Seas Shipping Co. v. Sieracki, (1946) 328 U.S. 85, 66 S.Ct. 872, 90 L.Ed. 1099, initiated the trend towards the present situation. It held that a ship’s traditional obligation of seaworthiness, always owed to seamen, also extended to stevedores working aboard the ship. Despite the petitioner’s contrary urgings in that case the court felt the Longshoremen’s and Harbor Workers’ Act did not prevent extension of the traditional seaman’s remedies to stevedores. While Mr-Justice Stone in dissent at the time commented that under the court’s ruling stevedores would have remedies not even-accorded the crew,2 the court nonetheless, held longshoremen eligible for compensation under the Act and for redress under traditional maritime law. The employer was thus exposed to an uncertain liability.

This uncertainty was emphasized by Ryan Stevedoring Co. v. Pan-Atlantic Steamship Corporation (1956), 350 U.S. 124, 76 S.Ct. 232,100 L.Ed. 133. A worker employed by an independent stevedoring company was injured aboard the ship-. He recovered against the ship but the ship in turn was granted indemnity against the employer, the stevedoring company. The indemnity was granted even though there was no indemnity-clause in the contract between the ship, owner and the stevedoring company.
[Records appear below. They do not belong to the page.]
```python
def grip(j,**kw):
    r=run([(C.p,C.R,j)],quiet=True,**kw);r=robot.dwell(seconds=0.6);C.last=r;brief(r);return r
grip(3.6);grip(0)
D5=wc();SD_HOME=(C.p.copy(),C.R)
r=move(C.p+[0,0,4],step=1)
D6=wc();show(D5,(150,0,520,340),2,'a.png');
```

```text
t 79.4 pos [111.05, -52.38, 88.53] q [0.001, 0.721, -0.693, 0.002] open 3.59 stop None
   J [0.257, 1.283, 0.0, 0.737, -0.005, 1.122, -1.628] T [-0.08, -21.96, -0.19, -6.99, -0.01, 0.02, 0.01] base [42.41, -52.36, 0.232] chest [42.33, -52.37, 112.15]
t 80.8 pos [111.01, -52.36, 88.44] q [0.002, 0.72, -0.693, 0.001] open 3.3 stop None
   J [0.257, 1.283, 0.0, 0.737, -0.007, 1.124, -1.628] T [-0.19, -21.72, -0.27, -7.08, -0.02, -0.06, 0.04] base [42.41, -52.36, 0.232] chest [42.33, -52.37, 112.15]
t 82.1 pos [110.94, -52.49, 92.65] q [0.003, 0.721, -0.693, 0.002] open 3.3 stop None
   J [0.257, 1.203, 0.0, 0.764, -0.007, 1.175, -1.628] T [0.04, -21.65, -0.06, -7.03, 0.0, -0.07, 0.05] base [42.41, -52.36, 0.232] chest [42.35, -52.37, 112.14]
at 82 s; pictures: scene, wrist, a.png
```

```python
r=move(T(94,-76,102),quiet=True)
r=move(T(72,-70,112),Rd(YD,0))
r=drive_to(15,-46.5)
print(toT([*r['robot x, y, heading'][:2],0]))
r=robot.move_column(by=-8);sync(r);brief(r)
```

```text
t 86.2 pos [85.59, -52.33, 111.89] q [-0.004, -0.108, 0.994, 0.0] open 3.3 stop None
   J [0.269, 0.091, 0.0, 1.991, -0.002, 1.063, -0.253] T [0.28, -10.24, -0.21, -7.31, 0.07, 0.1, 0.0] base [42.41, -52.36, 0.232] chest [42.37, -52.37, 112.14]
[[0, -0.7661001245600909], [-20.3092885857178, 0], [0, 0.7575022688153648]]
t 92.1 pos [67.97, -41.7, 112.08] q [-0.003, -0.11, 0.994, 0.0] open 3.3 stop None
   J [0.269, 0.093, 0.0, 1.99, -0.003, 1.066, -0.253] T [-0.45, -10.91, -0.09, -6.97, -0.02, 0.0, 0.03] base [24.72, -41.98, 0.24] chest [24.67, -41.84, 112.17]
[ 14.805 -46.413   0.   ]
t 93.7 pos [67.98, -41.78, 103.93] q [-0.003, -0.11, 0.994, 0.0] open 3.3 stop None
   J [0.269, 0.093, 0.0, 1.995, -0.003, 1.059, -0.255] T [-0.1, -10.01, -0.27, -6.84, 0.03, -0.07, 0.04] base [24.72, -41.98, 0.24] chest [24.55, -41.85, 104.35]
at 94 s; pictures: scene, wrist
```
Reed v. The Yaka, (1963) 373 U.S. 410, 83 S.Ct. 1349, 10 L.Ed.2d 448, brought the situation to its present state. Here [411]*411the shipowner, pro hac vice, and the employer were identical. If the court had allowed the Act to immunize the employer from suit the court’s holding in Ryan, supra, would mean that longshoremen injured under identical circumstances would have substantially different remedies. The scope of their remedy would depend upon the accidental fact of who their employer was. The .court therefore ruled that the employee could sue the ship of his employer by libel .in rem.

The case at bar is factually much like Reed. However, the plaintiff urges a further extension of the trend by permitting a suit directly against the employer, in personam. Such a ruling would bring the case law into immediate opposition with the wording of the statute, a position this court declines to assume. This court will not, in this instance anticipate -.the reaction of the Supreme Court.

Motion granted.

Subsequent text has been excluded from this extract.